Nach einigen Minuten des Schweigens und gegenseitigen Betrachtens fielen sich die Geschwister überglücklich um den Hals und nicht nur Antonia hatte Tränen in den Augen – diesmal allerdings Freudentränen. Die Geschwister hatten sich viel zu erzählen. Hans erzählte von den Eltern und dem kleinen Häuschen, in dem sie zusammen die ersten Jahre ihrer Kindheit verbracht hatten. Antonia erzählte vom Leben im Waisenhaus
und von ihrer Freundin Anna. Hans hatte lange Zeit vergeblich versucht, Antonia zu finden. Nach dem Tod ihrer letzten Pflegemutter konnte ihm niemand etwas über den Verbleib seiner kleinen Schwester sagen. Er gab aber seine Suche nicht auf und zusammen mit seinem Meister gelang es ihm eines Tages doch, über den Pfarrer seiner Gemeinde die Adresse des Waisenhauses zu bekommen. Sein Meister war es auch, der ihn mit dem Pferdefuhrwerk hergebracht hatte.
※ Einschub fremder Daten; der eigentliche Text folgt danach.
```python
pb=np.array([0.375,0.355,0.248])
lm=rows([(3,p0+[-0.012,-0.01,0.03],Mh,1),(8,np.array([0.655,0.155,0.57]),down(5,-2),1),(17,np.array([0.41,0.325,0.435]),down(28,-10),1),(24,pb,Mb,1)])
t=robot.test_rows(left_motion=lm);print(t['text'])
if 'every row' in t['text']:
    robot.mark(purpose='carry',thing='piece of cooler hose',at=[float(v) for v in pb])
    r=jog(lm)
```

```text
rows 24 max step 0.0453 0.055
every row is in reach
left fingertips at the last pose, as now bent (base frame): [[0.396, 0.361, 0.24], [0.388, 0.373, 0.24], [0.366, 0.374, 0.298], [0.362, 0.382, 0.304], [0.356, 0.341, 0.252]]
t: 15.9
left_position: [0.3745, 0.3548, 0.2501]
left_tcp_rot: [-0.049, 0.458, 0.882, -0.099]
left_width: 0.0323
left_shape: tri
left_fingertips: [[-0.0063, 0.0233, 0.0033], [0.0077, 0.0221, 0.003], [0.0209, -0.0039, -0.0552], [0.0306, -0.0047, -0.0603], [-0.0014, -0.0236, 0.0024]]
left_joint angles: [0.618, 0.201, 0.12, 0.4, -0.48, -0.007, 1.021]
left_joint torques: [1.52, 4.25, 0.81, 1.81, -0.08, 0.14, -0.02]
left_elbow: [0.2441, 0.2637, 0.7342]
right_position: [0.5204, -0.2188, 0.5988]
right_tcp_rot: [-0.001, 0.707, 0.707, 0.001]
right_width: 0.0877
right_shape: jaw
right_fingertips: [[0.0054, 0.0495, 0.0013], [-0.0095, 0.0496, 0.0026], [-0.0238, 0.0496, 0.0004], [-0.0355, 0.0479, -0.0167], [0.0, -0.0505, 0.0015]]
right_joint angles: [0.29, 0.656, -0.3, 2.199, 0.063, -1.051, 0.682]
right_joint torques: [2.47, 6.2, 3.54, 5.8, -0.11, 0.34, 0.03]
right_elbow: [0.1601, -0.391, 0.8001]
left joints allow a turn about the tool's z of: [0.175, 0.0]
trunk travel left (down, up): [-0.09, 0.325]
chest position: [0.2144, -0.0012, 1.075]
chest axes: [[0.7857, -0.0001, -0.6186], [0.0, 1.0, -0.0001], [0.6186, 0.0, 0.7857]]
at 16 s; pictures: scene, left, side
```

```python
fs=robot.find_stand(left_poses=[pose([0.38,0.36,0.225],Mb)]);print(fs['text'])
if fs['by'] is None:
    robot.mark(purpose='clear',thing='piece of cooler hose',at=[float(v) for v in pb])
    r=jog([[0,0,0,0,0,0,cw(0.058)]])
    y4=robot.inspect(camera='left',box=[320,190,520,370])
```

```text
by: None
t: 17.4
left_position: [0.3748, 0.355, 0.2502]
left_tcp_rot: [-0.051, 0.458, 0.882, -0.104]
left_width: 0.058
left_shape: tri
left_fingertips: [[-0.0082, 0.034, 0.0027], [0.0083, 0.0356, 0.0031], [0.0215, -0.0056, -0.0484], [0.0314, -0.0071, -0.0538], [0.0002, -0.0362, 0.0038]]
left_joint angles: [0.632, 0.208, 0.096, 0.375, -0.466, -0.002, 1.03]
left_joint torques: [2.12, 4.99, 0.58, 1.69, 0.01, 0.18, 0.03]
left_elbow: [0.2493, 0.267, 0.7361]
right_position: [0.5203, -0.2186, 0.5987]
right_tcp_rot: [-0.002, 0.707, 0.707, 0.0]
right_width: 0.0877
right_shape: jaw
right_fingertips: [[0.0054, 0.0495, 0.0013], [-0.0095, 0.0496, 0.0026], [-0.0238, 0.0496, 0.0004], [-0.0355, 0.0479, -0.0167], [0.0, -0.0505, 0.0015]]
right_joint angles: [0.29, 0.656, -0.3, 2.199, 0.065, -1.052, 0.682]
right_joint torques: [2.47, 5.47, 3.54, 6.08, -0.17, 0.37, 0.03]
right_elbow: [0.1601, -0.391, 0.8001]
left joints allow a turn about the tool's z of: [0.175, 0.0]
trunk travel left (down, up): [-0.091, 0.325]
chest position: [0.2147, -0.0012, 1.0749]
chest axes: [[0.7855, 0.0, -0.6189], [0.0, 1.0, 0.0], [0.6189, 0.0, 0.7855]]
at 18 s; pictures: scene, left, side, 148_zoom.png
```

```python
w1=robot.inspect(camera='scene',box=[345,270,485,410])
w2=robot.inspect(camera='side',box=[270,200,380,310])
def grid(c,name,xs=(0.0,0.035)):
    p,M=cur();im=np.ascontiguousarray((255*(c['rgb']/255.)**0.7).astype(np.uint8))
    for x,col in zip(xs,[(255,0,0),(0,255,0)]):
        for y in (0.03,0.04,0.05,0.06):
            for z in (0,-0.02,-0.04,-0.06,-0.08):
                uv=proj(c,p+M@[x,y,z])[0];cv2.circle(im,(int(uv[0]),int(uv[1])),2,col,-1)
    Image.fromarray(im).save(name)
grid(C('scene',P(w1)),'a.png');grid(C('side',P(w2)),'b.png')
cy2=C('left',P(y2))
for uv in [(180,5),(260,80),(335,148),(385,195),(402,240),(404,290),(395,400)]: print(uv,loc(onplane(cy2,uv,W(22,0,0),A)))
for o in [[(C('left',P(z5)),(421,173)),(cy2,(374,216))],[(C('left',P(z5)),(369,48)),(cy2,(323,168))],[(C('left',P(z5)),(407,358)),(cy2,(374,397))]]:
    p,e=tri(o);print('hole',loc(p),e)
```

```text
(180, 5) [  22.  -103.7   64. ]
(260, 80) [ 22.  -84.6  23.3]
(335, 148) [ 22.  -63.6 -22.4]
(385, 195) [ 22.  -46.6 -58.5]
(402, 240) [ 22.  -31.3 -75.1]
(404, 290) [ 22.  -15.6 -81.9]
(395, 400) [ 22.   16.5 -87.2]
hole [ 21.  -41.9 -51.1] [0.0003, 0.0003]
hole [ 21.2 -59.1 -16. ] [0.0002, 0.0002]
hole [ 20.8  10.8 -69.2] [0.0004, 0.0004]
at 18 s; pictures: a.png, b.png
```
Ihn und das kleine, liebevoll geschmückte Weihnachtsbäumchen.
„Das Bäumchen ist wirklich für mich? Für mich ganz allein?“ Antonia konnte es noch immer nicht fassen.
„Ja, das ist für dich, Jetzt, wo ich weiß, wo du bist, komme ich dich öfter besuchen, wenn ich darf“, versprach Hans, bevor er sich wieder verabschieden musste.
Antonia holte sofort ihre Freundin Anna. Gemeinsam stellten sie das kleine, über und über mit Kugeln, Naschereien und Ketten geschmückte Bäumchen auf Antonias Nachtkästchen. Jetzt hatte sie ein eigenes Christbäumchen und Anna durfte sich das schönste Stück, das sie darauf entdecken konnte, aussuchen.
„Ja, das Christkind vergisst wirklich auf kein Kind. Zu manchen kommt es sogar zweimal und wenn man Glück hat, bringt es auch noch
einen großen Bruder mit“, sagte Schwester Lätitia, diesmal ausnahmsweise einmal lächelnd.